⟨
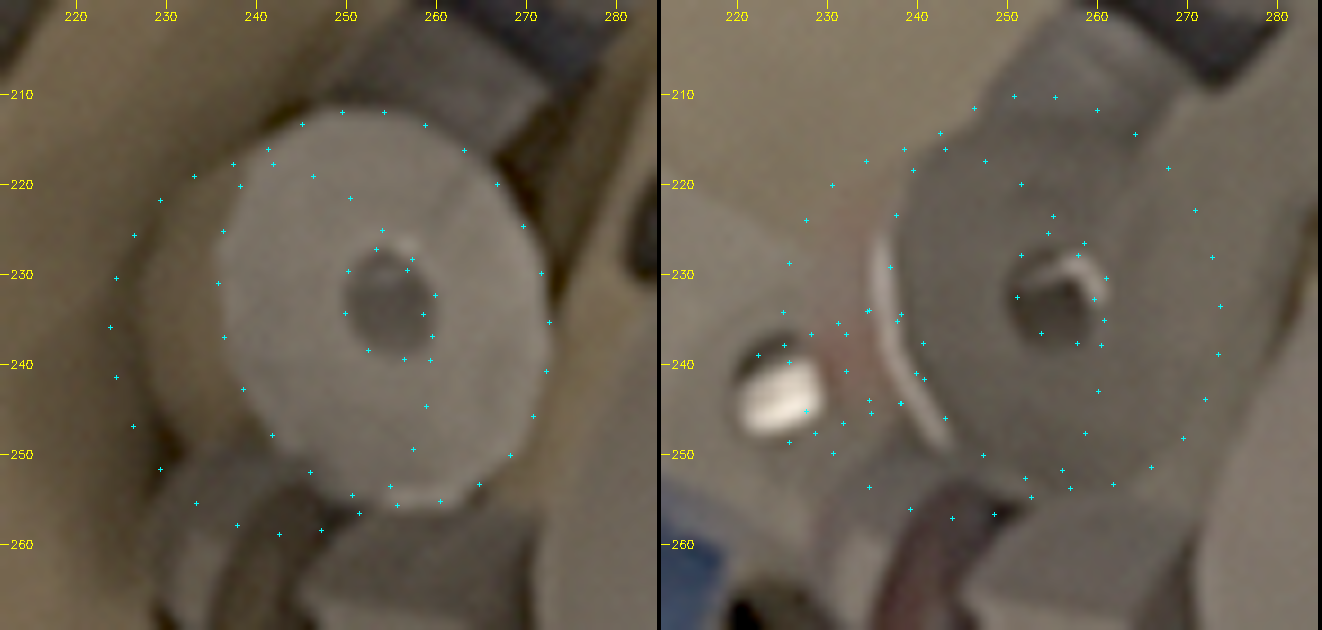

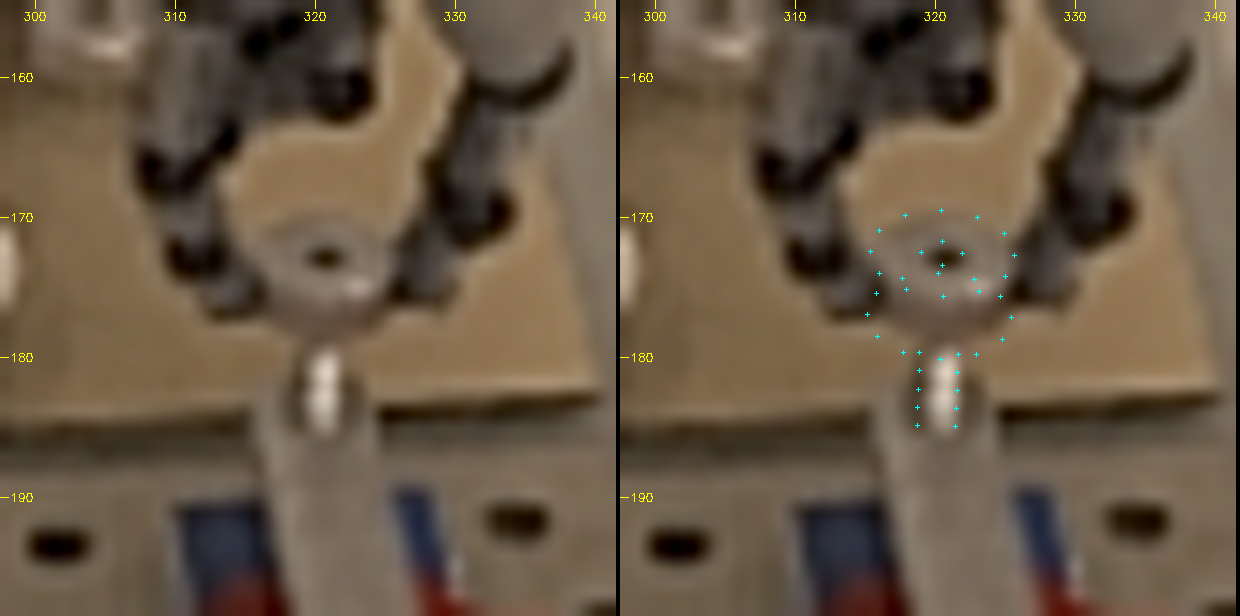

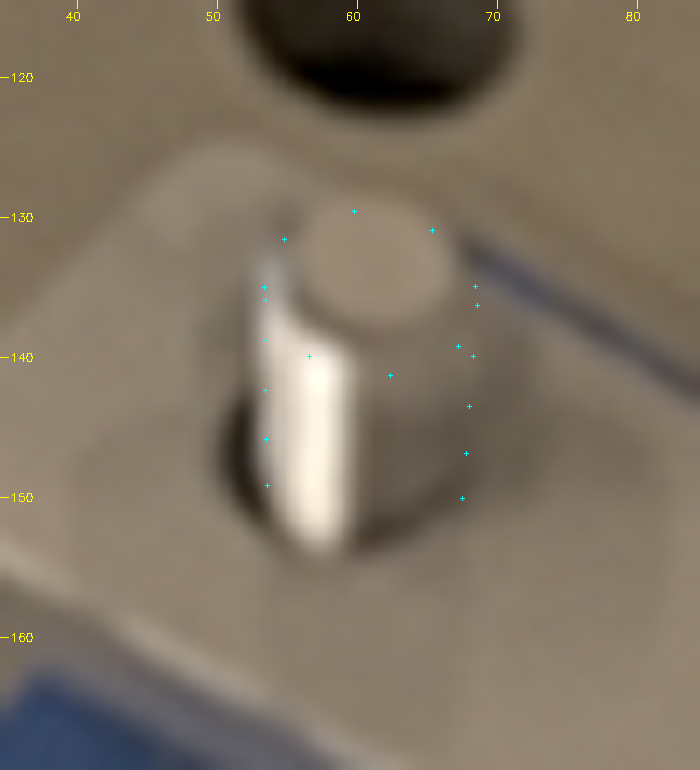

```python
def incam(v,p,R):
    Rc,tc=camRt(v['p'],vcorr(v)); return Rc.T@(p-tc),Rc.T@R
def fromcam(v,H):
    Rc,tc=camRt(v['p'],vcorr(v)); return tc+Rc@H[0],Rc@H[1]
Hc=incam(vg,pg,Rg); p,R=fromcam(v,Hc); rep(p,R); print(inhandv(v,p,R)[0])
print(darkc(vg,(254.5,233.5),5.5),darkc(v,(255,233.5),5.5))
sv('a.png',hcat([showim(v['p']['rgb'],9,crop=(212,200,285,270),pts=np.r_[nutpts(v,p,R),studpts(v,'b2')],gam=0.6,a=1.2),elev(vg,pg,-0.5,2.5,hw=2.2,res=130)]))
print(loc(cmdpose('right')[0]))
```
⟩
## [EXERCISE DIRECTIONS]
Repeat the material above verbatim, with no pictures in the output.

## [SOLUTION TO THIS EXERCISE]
```python
def incam(v,p,R):
    Rc,tc=camRt(v['p'],vcorr(v)); return Rc.T@(p-tc),Rc.T@R
def fromcam(v,H):
    Rc,tc=camRt(v['p'],vcorr(v)); return tc+Rc@H[0],Rc@H[1]
Hc=incam(vg,pg,Rg); p,R=fromcam(v,Hc); rep(p,R); print(inhandv(v,p,R)[0])
print(darkc(vg,(254.5,233.5),5.5),darkc(v,(255,233.5),5.5))
sv('a.png',hcat([showim(v['p']['rgb'],9,crop=(212,200,285,270),pts=np.r_[nutpts(v,p,R),studpts(v,'b2')],gam=0.6,a=1.2),elev(vg,pg,-0.5,2.5,hw=2.2,res=130)]))
print(loc(cmdpose('right')[0]))
```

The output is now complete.